6月30日は「夏越しの大祓(なごしのおおはらえ)」といって1年の前半のなかで心身にたまった厄を祓い、残り半年間の無病息災を祈る行事です。「大祓」は6月と12月の年二回行われます。今回は夏越しの大祓ということで、前半の厄払いです。

 

考古博では平成20年から続く夏の恒例行事で、現在は当館のボランティア団体「ひょうご考古楽倶楽部」が主催で寸劇を交えた楽しい解説での体験イベントが開催されています。



 人形(ひとがた)とは、人の形をした木のことで、古代では自然災害や疫病などの災いは、自分や周りの人の行いが招いた穢(けが)れ〔厄や罪という言い方もされる〕によって起こると信じられており、人々は折々に、自分の身についた悪いものをひとがたに移し、身代わりとして水に流すことによって、穢れが消えると考えていました。

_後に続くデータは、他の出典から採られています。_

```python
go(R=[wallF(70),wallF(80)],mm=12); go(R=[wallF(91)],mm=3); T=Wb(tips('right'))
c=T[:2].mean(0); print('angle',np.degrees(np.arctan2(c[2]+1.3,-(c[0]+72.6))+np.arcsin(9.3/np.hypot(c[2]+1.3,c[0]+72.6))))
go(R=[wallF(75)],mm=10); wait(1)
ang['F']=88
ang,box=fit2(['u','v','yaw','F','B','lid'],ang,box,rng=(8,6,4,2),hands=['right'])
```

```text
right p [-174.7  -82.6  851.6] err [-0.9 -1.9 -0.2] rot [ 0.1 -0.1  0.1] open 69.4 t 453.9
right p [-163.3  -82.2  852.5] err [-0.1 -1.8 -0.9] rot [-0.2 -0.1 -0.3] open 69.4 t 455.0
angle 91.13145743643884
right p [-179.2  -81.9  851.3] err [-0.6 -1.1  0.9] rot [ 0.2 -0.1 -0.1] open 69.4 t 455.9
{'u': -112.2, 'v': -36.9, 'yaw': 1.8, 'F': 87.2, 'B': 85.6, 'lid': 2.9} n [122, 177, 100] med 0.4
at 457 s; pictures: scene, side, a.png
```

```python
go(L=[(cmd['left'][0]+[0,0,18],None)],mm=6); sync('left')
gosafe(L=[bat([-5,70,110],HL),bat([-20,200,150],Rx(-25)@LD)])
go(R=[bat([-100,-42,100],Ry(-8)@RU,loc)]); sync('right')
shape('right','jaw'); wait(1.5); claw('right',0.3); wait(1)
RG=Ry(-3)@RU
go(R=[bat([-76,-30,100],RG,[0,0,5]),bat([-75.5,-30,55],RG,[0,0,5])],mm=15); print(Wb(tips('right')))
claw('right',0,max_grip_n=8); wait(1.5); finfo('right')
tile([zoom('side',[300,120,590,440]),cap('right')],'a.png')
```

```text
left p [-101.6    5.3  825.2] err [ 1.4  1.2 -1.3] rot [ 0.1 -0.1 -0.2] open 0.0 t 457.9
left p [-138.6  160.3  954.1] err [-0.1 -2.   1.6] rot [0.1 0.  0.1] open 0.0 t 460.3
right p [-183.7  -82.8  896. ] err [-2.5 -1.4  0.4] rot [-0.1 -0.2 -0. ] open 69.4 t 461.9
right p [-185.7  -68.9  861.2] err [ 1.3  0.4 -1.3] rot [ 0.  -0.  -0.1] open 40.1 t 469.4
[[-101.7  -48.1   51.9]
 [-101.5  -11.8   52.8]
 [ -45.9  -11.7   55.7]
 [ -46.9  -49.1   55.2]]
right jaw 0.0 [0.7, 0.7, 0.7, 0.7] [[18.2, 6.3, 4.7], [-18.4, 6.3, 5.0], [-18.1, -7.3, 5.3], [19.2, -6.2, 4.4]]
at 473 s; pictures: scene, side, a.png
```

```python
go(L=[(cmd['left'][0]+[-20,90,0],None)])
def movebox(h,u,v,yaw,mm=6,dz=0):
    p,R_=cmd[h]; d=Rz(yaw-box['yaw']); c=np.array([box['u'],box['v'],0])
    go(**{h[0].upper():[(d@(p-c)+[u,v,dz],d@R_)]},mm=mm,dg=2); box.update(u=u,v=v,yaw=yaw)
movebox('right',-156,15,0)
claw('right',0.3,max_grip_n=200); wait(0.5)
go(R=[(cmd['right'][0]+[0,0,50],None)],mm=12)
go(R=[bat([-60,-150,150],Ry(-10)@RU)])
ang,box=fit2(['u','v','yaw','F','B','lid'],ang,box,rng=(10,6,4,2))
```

この行事はその後、陰陽師たちにより広められ、今でも紙の人形を使って神社などで行われています。

 

イベントでは、ひとがた流しの前に平安時代の文献「延喜式」に基づき、宮殿の中で行われていた儀式を行います。ボランティアさん扮する中臣(なかとみ)が「大祓詞(おおはらえのことば)」を唱え、儀式は完了です。

        


会場内にいたお子さんも劇に参加してくれました。小学4年生だそうですが、協力依頼の言葉に一番に手を上げて大役を引き受けてくれました。
この積極性があれば、あらゆる厄払いができるに違いありません。



さあ、いよいよ「ひとがた流し」の開始です。

儀式後に配られた、人のかたちをした木の板に、顔を描いていきます。

自分の顔でもいいし、病気の人の顔を思い浮かべてその人の顔を描いてもいいようです。


うまく描けているかな。


 

描けた人から屋外へ出ましょう。

榊(さかき)の葉が入ったきれいな水で手を清めます。

 


祓いどころで「お祓い」を受けます。

お祓いが済んだら、脇にある祭壇に向かって一礼をします。



 

では、ひとがたを流しに館敷地内に復元された溝に向かいます。 

自分のなかの悪いものをひとがたに移すため、ひとがたをなでて、それから「ふうっ」と息をふきかけます。 これで、悪いものがひとがたに移りました。祈りを込めて流しましょう。

皆さん自分のひとがたを見守っています。
「あれ、お父さんのひとがた、どんどん他の人に抜かれていってるよ」
といった声が聞こえてきました。競争ではないので大丈夫ですよ。



豊岡市の袴狭(はかざ)遺跡群では、人や馬、船などの形をした板が1万点以上も見つかっています。但馬地域全体の厄ばらいのために、一度に大量の人形を流していたようです。

人形と一緒に使われた、馬の形をした馬形(うまがた)や船の形をした船形(ふながた)は、人形に移された災いを遠くに運ばせるために一緒に流されました。

当館では、遺跡から出土したひとがたを常設展示していますので、ぜひ実物をご覧ください。
昔の人が描いたユニークな顔もありますよ。


なお、大祓の神事として茅の輪(ちのわ)くぐりがあります。

生命力のある青々とした茅(ちがや)で作った輪をくぐるもので、近くでは日岡神社の夏越祭などで行われています。